Find out the relevant coefficient [math]\displaystyle{ k }[/math] of [math]\displaystyle{ \bar{x}\ \pm\ k \frac{s}{\sqrt{n}} }[/math] from t-distribution table by using desired CI range and degrees of freedom.
Probability, Likelihood
Statistics is an attempt to estimate population through sample.
A population always follows some kind of distribution, i.e., follows some kind of probability distribution. But parameters of a population – e.g., mean and standard deviation in normal distribution, success probability and number of trials in binary distribution, location and scale in logistic distribution, etc. – are what God knows.
And each distribution has each relevant equation to describe its probability distribution, and the equation is derived from parameters.
Probability
When a sample is derived from a population, parameters of the sample can be calculated, and they are the estimates of parameters of the population.

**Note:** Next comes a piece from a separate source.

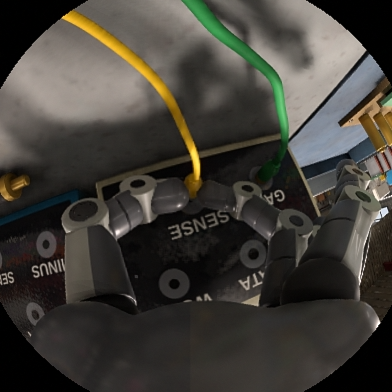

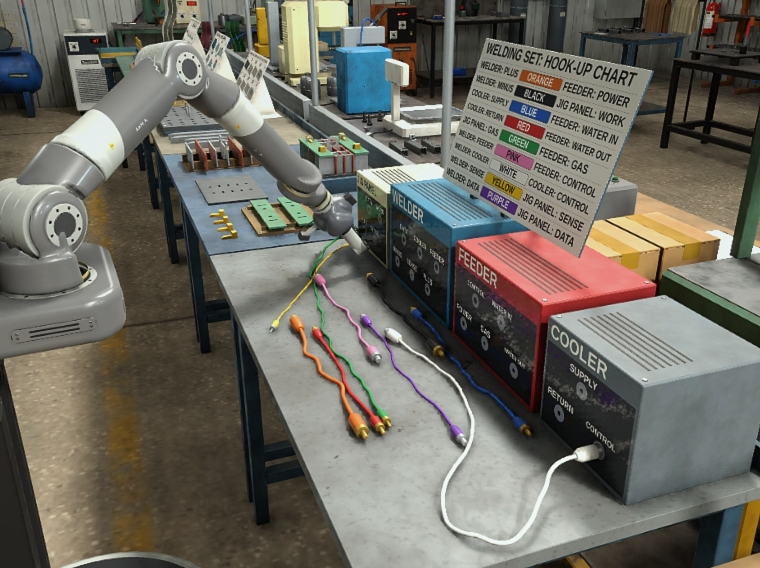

But God knows the true parameters of the population, and parameter of the sample always have random error.
An equation relevant to each distribution is derived from the parameters of the sample, and a value the equation makes also has random error.

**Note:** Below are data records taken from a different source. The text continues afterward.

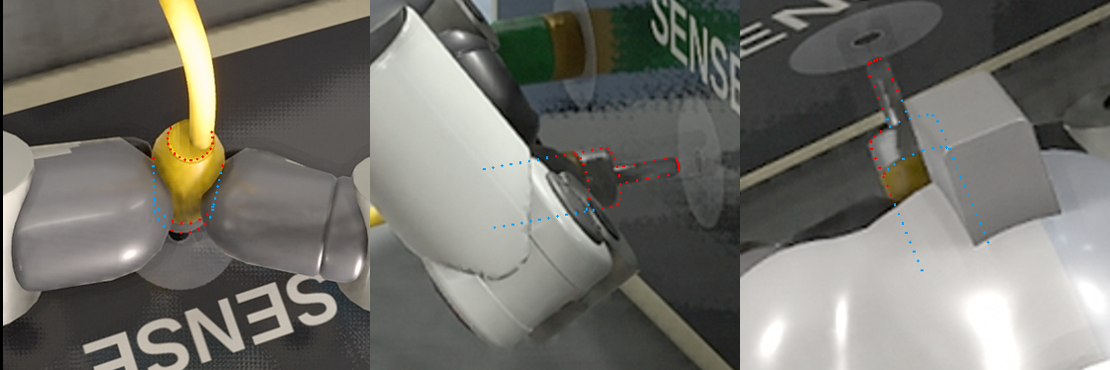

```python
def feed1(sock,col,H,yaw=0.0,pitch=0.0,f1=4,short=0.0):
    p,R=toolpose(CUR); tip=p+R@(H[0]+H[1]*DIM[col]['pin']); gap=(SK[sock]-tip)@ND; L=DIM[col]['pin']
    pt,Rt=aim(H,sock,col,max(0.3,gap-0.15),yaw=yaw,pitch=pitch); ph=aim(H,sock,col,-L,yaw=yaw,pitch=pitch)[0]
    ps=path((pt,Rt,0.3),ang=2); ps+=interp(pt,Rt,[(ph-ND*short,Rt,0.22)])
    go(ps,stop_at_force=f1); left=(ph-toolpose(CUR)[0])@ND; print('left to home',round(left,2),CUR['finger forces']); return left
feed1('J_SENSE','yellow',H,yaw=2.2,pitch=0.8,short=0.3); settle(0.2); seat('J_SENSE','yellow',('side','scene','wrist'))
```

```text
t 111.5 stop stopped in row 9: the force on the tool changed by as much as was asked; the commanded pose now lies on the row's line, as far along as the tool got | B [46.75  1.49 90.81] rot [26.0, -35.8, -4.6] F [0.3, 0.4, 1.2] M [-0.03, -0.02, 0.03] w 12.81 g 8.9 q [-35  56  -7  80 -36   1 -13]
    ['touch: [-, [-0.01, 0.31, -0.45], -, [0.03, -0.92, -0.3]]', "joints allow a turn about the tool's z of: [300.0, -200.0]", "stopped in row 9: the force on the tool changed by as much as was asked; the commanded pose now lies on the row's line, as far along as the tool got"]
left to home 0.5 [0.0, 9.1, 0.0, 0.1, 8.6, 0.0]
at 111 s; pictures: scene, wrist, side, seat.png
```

And that value the equation makes is probability. Probability is the chance that a given observed data is included in the distribution. Or more specifically, it is conditional probability, because a given observed data (= condition) gives a probability of the existing of the data.
Likelihood
When a sample is derived from a population, observations in the sample should follow the distribution God knows with the parameters God knows, which are impossible to know.
And there are multiple possibility of sets of parameters which observed data in the sample can follow, and different sets of parameters have different chances to exist.
Those chances are likelihood. A set of parameters can be followed by observed data in the sample with very low chance, another set of parameters can be followed by the sample with relatively high chance, and yet another set of parameters can be followed by the sample with the highest chance.
As a natural sense, the highest chance of set of parameters, i.e., the most likely set of parameters (the parameters with the maximum likelihood) is taken into account and is used to make the relevant equation. That is the maximum likelihood estimation method.
On the contrary to that the above-mentioned (conditional) probability fixes the parameters (hypothesis) and varies observations (data), likelihood fixes observations (data) and varies parameters (hypothesis).